When the Nationals announced in November that this would be Johnson’s last season in their dugout, though his contract as a consultant runs through 2014, it seemed like he was signaling for retirement.
He emphasizes now the fact that it is a mutual agreement — and retirement is the wrong word.
“I will be working even if I’m not here,” he said. “I know the organization feels that this should be my last year. I didn’t really make that decision, as much as I felt that that was what they wanted. So I’m very comfortable with all of that.”
While Johnson often jokes about Susan’s “honey-do” lists and the tasks piling up for him around the house, he’s not exactly ready to be put out to pasture, either.
The next opportunity might be doing more work with MLB’s Urban Youth Academy to help bring one to Orlando. Maybe it’ll be with the Florida Collegiate Summer League, or back with USA Baseball.
Maybe it’ll be something completely different. He won’t know until the phone rings. He just knows there will be something.

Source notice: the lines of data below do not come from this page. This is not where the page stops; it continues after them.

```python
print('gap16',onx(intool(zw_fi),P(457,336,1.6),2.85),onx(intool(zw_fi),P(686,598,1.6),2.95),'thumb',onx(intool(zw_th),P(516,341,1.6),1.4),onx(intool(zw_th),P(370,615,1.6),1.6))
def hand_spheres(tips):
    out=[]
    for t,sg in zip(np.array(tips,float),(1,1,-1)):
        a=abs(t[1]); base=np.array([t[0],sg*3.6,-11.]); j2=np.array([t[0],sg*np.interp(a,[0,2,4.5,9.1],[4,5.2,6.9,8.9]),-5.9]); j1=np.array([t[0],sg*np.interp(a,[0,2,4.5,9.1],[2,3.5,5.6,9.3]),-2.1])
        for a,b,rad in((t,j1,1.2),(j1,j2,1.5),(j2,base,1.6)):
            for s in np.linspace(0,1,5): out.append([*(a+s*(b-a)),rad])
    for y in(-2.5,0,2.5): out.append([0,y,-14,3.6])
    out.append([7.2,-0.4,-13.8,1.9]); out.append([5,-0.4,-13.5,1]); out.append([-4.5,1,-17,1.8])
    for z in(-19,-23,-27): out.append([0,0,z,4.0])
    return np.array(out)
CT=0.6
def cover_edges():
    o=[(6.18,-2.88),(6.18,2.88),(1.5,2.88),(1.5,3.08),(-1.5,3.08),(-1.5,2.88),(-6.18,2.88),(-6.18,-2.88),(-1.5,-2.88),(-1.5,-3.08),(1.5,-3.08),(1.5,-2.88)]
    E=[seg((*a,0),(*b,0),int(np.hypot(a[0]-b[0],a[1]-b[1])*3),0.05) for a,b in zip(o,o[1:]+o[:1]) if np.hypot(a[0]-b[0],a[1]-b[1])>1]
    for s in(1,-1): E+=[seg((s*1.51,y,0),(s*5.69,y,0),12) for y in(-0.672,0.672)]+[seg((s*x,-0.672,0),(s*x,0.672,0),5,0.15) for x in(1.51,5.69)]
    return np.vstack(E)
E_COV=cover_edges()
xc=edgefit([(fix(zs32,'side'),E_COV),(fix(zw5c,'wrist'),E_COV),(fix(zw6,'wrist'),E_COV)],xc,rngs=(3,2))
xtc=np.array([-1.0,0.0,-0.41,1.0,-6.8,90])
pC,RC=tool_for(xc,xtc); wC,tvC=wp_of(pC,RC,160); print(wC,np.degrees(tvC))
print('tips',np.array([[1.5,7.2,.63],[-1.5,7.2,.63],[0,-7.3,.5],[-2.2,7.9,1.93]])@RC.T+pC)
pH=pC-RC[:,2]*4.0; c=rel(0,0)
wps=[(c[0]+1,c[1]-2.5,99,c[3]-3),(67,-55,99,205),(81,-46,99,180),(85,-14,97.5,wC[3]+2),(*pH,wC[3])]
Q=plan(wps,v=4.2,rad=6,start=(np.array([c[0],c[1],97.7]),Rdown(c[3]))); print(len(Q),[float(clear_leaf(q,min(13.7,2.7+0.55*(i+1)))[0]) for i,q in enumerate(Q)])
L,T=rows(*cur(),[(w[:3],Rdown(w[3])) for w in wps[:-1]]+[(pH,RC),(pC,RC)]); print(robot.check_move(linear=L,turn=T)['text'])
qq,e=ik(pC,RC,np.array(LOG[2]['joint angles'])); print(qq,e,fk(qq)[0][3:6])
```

“I’m still going to be working at something that I think is challenging and that I’m the best candidate to do,” he said. “That’s always what turns my wheels.”
It’s possible that when the 2013 season is over, Johnson still will not have written his final chapter in the game.
But if it is, everyone knows one more World Series certainly wouldn’t hurt his cause.
“I could see how this year plays a lot into [his legacy],” Werth said. “I hope we win. I want nothing more than to win. Not only for myself, but for him.
“I wouldn’t mind sending the old man off into the sunset on top.”